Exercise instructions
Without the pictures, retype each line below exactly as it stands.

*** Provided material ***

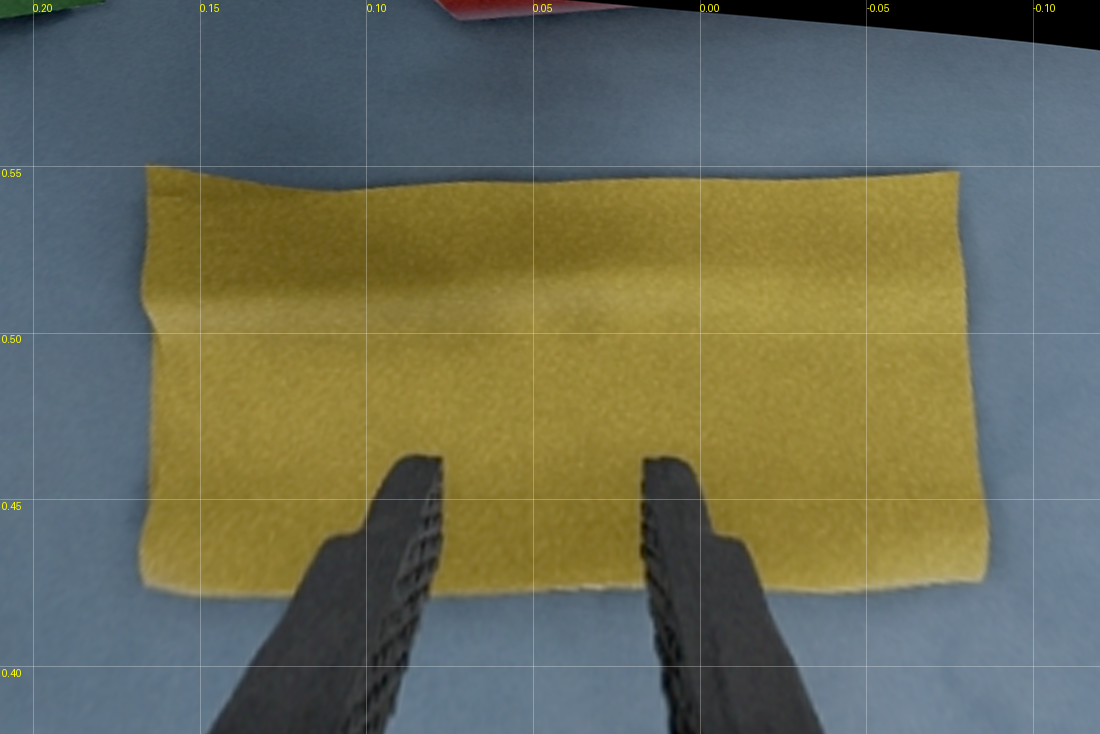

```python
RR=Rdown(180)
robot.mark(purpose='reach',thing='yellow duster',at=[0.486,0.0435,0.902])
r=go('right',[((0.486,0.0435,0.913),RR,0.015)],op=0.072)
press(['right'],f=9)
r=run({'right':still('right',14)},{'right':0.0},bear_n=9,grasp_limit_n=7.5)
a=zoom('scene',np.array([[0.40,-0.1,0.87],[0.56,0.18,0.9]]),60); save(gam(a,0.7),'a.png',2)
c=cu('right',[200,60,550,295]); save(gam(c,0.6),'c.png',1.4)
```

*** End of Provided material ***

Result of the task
```python
RR=Rdown(180)
robot.mark(purpose='reach',thing='yellow duster',at=[0.486,0.0435,0.902])
r=go('right',[((0.486,0.0435,0.913),RR,0.015)],op=0.072)
press(['right'],f=9)
r=run({'right':still('right',14)},{'right':0.0},bear_n=9,grasp_limit_n=7.5)
a=zoom('scene',np.array([[0.40,-0.1,0.87],[0.56,0.18,0.9]]),60); save(gam(a,0.7),'a.png',2)
c=cu('right',[200,60,550,295]); save(gam(c,0.6),'c.png',1.4)
```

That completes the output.